On 10/2/13 7:18 PM, Roland C. Dowdeswell wrote:
[---]
> The reason that we have configuration files rather than putting a
> few bytes at the start of the disk is that you can keep the config
> files separately from the disk in question which gives you various
> advantages.  E.g. you can frustrate dictionary attacks against a
> lost external USB disk if your parameter file is not stored on it
> but rather only on the laptop onto which it is usually plugged.

   Agreed. I hope no one redesigns cgd to do away with the parameter
files. I reuse them, I back them up, I move them around to different
devices.

> The params files also have options such as simply storing the key
> for the above USB disk case or other similar cases.  You can also
> set it up to fetch keys from a key server via the ``shell_cmd''
> key generation method for unattended booting of a server with an
> encrypted disk.  None of these use cases can be accomodated with
> a few bytes at the start of the volume read in by the boot blocks.

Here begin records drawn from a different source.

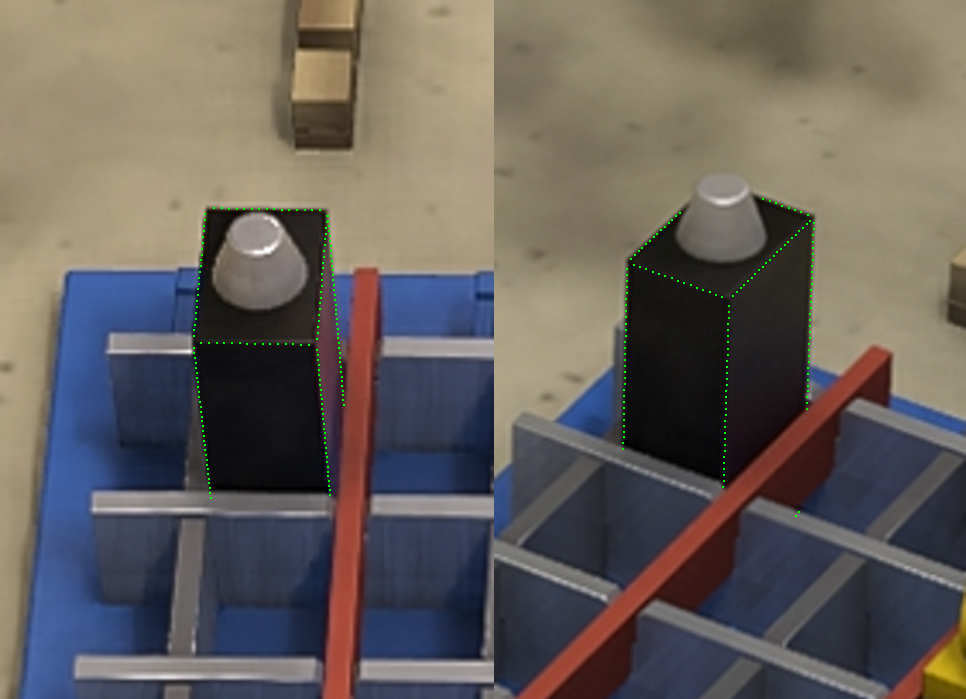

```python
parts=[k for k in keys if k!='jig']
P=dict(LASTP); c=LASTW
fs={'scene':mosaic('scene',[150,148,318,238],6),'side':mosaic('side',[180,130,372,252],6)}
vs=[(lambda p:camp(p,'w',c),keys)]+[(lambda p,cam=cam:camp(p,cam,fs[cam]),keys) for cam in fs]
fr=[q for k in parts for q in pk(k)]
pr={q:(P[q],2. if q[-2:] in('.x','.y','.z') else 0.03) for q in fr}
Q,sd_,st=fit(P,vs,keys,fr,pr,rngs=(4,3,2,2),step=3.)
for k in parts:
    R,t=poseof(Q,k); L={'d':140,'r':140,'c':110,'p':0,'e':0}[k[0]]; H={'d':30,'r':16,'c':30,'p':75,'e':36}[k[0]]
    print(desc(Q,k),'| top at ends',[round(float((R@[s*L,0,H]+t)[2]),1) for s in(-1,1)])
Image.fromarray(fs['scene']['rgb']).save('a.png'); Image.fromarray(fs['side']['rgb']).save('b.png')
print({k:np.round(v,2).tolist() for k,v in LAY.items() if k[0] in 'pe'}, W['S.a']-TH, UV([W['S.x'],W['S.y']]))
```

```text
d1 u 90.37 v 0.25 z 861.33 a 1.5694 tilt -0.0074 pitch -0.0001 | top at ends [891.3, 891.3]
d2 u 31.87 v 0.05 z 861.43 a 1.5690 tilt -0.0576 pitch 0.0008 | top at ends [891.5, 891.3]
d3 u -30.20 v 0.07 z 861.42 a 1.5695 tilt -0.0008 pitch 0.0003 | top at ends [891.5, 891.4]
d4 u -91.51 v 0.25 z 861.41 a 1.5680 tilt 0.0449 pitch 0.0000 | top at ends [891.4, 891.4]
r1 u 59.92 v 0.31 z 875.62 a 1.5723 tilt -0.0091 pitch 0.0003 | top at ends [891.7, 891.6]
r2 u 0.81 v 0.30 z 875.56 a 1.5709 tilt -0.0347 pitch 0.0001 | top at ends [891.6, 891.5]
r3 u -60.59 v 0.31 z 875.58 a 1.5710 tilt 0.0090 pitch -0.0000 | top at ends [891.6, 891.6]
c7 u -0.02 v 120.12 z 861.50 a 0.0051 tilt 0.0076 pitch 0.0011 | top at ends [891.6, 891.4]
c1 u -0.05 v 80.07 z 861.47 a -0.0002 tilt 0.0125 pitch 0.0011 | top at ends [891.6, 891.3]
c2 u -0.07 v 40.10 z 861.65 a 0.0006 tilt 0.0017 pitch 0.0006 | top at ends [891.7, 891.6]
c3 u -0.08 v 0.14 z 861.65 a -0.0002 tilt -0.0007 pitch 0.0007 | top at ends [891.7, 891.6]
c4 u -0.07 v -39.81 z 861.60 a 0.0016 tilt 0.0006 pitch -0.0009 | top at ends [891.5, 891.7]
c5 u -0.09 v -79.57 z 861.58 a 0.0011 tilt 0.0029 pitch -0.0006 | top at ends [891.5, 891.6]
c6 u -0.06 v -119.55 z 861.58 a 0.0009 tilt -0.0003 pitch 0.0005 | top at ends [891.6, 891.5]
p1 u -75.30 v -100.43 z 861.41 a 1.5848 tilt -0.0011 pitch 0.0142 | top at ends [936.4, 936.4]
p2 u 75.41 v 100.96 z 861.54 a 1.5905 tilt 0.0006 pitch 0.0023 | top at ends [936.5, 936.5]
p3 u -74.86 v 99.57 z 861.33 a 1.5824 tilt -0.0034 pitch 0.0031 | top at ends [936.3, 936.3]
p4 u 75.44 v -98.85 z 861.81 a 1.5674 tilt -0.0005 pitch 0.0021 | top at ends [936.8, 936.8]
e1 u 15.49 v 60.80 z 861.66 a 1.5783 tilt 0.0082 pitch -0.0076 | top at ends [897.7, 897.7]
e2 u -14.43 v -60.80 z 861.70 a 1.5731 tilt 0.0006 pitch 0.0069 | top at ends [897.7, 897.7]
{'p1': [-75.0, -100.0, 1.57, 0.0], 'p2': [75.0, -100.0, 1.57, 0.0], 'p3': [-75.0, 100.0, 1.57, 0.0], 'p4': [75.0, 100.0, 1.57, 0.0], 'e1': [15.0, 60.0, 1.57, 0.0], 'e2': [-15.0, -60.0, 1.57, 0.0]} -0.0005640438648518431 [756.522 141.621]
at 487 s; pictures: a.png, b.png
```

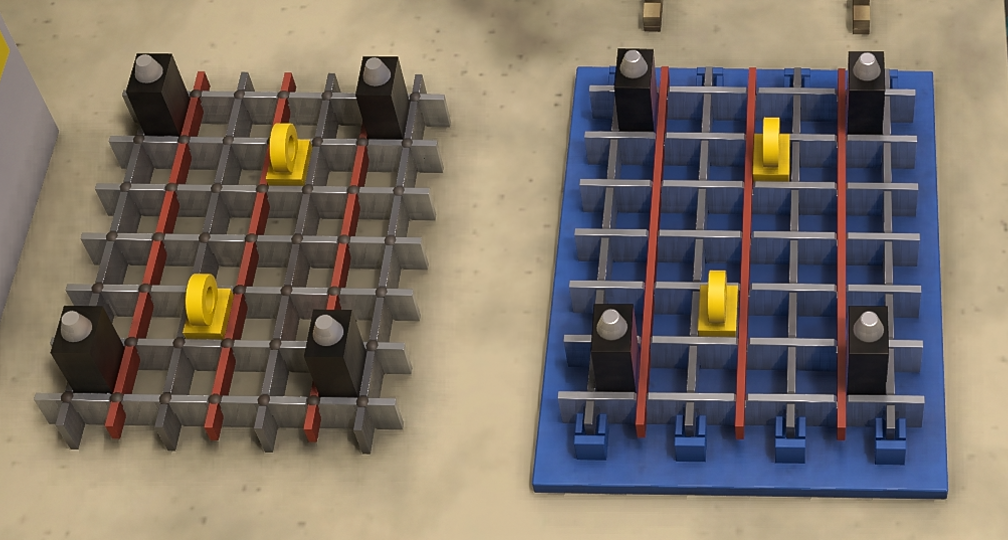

   This. Plus two. Squared.

> Back to being serious, we could easily support boot-block crypto
> (not full disk) via various mechanisms.  I haven't done it as I
> have not had the need for it.  If we do it, though, I would ask
> that we leave the existing framework in place as I find it useful
> to be able to setup things that are a little more complicated on
> occasion.

   A long time ago (branched from
http://netbsd.sonnenberger.org/info/7e62d1746a) I wrote a small patch which:
   - made cgd use raw disk access during early init
   - configure a cgd device on top of a "raw root" device
   - configured root on the cgd device
   - once root had been configured, cgd was reconfigured to use regular
disk operations.

   Everything lived in the kernel, which was loaded from a USB memory
stick, and I wrote a small cgd configuration file parser which parsed a
conf-buffer during early initialiation.

   It was very simple really; I had full-disk encryption without using
the init.chroot hack (In fact, I started working on an alternative to
full-disk encryption because the init.chroot hack stopped working when I
switched to amd64).

   And it didn't require any resedign of how cgd parameters are stored/used.